The Milky Way has inspired humans for centuries. But with light pollution making it more difficult to figure out where to go stargazing, more states are taking action to protect the future of their night skies.
Last month, Nevada’s Senate passed a bill recognizing the state’s “dark sky places,” where views of the galaxies draw thousands of visitors per year. If made law, Bill 52 will create a program to help locations navigate the process of earning a new state-level “dark sky” designation and in turn, support environmental conservation and the local economy.
The proposed program follows the footsteps of the International Dark-Sky Association (IDA), an Arizona-based organization that works to designate and protect dark skies around the world.
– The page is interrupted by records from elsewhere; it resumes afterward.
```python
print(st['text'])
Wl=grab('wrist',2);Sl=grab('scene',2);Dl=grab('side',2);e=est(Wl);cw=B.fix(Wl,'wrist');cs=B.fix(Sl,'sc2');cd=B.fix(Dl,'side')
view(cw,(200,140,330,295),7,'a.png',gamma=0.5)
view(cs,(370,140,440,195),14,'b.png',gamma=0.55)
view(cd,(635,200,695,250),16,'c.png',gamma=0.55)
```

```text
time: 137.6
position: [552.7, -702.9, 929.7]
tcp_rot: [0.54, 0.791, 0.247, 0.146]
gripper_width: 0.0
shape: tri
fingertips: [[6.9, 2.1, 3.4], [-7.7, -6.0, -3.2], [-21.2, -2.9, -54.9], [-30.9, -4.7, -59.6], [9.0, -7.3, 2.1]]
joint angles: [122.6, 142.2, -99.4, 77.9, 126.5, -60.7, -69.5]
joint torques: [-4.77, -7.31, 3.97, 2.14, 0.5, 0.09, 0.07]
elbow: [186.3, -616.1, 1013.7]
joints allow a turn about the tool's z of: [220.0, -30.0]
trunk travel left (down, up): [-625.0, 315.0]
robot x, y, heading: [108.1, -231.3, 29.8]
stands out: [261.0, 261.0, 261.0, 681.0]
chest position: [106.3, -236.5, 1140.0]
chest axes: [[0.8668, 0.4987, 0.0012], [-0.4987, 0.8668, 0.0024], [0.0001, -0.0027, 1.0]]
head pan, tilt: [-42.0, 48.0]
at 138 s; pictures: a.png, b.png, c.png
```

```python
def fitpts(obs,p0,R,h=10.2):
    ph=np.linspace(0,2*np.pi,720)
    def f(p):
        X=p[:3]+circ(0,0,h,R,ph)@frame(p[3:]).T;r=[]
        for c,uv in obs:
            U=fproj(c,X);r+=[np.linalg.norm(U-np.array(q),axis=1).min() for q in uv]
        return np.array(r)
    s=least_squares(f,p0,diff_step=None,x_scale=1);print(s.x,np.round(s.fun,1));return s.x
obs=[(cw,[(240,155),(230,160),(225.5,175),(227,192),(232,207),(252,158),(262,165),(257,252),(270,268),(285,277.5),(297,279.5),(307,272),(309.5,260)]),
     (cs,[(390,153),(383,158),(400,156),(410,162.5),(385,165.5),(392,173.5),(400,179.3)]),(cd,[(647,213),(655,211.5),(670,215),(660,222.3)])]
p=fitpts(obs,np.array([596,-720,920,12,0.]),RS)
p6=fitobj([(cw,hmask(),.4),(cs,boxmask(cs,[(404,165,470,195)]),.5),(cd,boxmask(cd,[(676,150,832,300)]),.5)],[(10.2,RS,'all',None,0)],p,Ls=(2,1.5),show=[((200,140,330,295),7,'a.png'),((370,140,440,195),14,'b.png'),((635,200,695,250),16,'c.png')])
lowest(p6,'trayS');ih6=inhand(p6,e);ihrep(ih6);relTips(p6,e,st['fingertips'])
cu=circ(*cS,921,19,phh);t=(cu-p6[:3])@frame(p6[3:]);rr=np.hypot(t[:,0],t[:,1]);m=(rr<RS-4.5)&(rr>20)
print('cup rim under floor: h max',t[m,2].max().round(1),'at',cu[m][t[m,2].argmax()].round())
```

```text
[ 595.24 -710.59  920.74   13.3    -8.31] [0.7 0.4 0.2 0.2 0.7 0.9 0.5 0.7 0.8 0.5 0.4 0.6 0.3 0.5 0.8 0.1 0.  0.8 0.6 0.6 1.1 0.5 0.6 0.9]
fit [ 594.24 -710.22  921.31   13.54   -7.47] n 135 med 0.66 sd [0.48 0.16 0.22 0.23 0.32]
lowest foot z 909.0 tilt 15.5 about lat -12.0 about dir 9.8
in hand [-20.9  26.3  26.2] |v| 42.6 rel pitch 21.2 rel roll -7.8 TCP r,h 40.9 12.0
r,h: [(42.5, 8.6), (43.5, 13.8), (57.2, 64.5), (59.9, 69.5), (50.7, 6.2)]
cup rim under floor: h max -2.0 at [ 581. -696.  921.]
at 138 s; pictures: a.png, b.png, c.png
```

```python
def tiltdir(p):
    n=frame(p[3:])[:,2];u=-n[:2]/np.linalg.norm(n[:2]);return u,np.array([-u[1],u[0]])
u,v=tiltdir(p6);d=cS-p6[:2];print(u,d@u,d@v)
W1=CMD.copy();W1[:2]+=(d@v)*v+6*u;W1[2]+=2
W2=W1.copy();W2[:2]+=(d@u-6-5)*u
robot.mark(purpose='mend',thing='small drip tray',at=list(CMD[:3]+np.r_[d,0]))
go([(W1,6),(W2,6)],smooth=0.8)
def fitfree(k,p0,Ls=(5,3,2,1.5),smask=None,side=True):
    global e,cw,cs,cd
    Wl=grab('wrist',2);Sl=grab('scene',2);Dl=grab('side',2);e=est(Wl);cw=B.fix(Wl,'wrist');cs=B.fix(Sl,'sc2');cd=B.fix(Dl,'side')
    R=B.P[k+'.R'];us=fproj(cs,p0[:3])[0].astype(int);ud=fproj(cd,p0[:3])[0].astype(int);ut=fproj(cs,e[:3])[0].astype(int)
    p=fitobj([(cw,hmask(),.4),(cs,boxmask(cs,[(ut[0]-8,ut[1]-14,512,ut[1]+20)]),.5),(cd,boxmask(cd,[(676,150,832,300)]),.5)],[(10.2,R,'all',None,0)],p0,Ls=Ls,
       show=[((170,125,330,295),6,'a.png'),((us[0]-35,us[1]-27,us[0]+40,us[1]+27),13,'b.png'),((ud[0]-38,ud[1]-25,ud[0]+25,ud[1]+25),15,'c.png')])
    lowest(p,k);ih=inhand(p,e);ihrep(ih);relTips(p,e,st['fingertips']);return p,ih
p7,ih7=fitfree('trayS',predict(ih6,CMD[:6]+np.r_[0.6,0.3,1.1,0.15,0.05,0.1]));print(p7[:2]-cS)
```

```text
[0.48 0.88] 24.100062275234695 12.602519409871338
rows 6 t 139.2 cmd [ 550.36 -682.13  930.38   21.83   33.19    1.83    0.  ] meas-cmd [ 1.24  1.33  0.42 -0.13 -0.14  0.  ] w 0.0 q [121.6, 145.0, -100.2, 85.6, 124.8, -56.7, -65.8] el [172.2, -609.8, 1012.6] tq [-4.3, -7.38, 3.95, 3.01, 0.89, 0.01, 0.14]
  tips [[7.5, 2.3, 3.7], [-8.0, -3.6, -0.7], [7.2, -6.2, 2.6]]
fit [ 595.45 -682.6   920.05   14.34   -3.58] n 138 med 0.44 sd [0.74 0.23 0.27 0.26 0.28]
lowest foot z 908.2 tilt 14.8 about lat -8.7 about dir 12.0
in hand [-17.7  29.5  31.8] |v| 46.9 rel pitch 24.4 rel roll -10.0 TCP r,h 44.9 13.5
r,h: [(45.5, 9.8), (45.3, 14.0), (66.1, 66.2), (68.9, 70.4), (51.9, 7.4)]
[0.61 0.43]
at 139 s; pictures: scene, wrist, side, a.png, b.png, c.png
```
The IDA’s mission is a considerable feat, considering light pollution is now increasing by over 2 percent each year—double the rate of population growth—but experts say the pandemic could be making the rest of us more invested in protecting our view of the stars, too.
“In some places, it’s just dawning on people that if they go outside and look at the night sky, the stars are missing,” says John Barentine, director of public policy at IDA. “They’re discovering the phenomenon of light pollution, maybe for the first time.”
According to satellite data, 80 percent of North Americans can no longer see the Milky Way from where they live, which makes traveling to an internationally recognized dark sky place even more appealing. There are already two in Nevada: Great Basin National Park and the Massacre Rim Wilderness Study Area—both of which saw a spike in visitors after earning their IDA certifications. Meanwhile, seats on Nevada Northern Railway’s Star Train, which follows a nighttime route through Great Basin before stopping to allow passengers to view the planets through telescopes, are regularly sold out. The proposed legislation aims to expand on these options for travelers in Nevada.
Leveraging stars to support sustainable travel
Other states are considering how multi-location dark sky zones could distribute tourism traffic more evenly and encourage travelers to stay longer. In Utah, there is a growing push to create the largest International Dark Sky Reserve recognized by the IDA. If all goes to plan, the Southeastern Utah Night Sky Reserve will span over 20,200 square miles, bridging the skies between nine national parks and monuments, 16 towns and cities, eight state parks, and a large portion of the Navajo Nation.
The focus makes sense. Night-sky tourism, which typically necessitates one or more overnight stays, can increase travel spending. Dark sky advocates are just hopeful that new hospitality developments don’t further contribute to light pollution, says Barentine.
Utah hotels like Amangiri, which caters to astronomy lovers with its open-ceiling sky terraces and private stargazing sessions, could be a template for dark sky lodging done right. The remote luxury property has made an effort to keep outdoor lighting to a minimum—even arming guests with flashlights upon check-in.
In Colorado last year, the state’s tourism board launched Colorado Stargazing: Experience the Night, a self-guided tour that connects seven locations famous for their night skies. One is the IDA-recognized dark sky community of Westcliffe where, as of 2021, you can rent out the Smokey Jack Observatory for a private star party or go on a nighttime Amish wagon ride in Wet Mountain Valley while marveling at constellations.
Battling blue light
While being a certified dark sky place can attract more travelers, meeting the rigorous criteria necessary to achieve IDA designation isn’t easy. In order to qualify with the IDA, lighting best practices must be adopted, which range from placing street lamps on timers to using warm-colored bulbs.
Blue LED light is particularly disruptive to dark skies, wildlife, and humans, and has been linked to everything from sleep disorders to diabetes, according to a report by the American Medical Association. And yet, the world is consuming more LED light than ever due to its energy efficiency.
“If it’s done well, LED lighting could save the world. But when it’s not, it can make light pollution much worse,” says Barentine, who points to Flagstaff, Arizona, as an example of a city that successfully reduced its street lighting emissions by 20 percent after converting to dimmable LED lights. Now, dark sky advocates are focusing on the proliferation of digital billboards, which—while cheap—emit light sideways and often aren’t regulated according to brightness.
A new non-partisan bill being put forward in Massachusetts hopes to address how the state oversees outdoor lighting, and specifically blue light, in public spaces. The proposed changes, which include using fully shielded lighting fixtures for roadways and parking lots, could help reduce skyglow across the state.
“To our knowledge, we would be the first state to limit harmful too-blue lighting,” says Tim Brothers, a site manager at the MIT Wallace Astrophysical Observatory who supports the bill. “It’s not hard to imagine that if we start setting the example at the state-level, others will follow and we could actually restore some of our natural nighttime ambience.”
Brothers says this legislation could create new astrotourism opportunities in destinations like the Berkshires and Cape Cod National Seashore, and restore a view of the Milky Way strewn across an inky black sky.
As states begin to roll out their own policies and the IDA continues its work, there is new enthusiasm for the shared protection of dark skies—and the stargazing opportunities it could create. Natural wonders have always drawn travelers but with the prospect of new road trip routes, moonlit train rides, and midnight hikes, we now have a few more reasons to get outside.